Rosa Santos is SPUNKY. She's bright and chipper and eager. Eager to live life and explore the world, starting with the country of her heritage, Cuba. Now that relations between the US and Cuba have been renegotiated, she's excited to be accepted into a college with a study abroad program in Havana. Now she just has to tell her grandmother.

Another thing Rosa is? Cursed. Like her mother and grandmother before her. Cursed to love men with boats, who disappear while sailing, never to come home again. So for her entire life, Rosa has lived in a coastal city and never voyaged to the marina. The whole community knows she's cursed, so there's no use rocking the boat*.
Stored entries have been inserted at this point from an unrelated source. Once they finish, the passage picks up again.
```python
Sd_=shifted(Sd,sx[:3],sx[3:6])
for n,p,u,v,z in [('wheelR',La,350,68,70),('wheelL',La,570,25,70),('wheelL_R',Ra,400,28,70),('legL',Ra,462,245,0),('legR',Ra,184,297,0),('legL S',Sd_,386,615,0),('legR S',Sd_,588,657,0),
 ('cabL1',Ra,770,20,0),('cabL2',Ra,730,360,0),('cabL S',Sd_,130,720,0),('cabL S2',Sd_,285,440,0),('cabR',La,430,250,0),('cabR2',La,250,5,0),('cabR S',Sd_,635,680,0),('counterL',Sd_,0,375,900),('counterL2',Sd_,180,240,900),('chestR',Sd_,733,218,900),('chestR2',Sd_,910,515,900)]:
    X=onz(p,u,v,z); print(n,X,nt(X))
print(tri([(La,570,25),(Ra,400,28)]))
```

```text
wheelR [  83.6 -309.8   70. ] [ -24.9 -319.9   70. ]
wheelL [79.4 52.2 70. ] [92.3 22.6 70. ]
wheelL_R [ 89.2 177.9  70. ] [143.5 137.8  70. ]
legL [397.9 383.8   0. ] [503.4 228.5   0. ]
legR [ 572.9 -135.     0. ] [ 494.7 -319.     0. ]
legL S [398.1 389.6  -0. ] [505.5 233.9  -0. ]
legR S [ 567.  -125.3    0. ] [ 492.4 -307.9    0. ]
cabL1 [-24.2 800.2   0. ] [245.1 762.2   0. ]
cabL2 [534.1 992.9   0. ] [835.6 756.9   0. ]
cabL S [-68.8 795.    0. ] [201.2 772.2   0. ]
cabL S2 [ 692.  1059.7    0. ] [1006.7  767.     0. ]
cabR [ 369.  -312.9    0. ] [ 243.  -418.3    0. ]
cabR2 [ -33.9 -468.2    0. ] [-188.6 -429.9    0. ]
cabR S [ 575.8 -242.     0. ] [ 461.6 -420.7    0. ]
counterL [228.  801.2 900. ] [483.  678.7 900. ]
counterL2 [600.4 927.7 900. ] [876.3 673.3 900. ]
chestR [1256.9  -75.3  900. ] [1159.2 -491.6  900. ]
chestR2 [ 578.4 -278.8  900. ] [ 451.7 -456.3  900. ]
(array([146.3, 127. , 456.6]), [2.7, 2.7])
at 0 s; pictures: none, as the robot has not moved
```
Then word comes down that the marina is going to be shut down. The property is being sold, and jobs are going to disappear. So, Rosa comes up with a plan to save the town. With the help of a very pretty boy.

A boy with a boat.

There's a LOT going on with this story. Curses and magic and heritage and friendship and romance and IT'S A LOT. But the one thing flowing throughout is the story of a family. A trio of women who only have each other. Two of them running from their history, while the third, and youngest, runs towards it at full speed.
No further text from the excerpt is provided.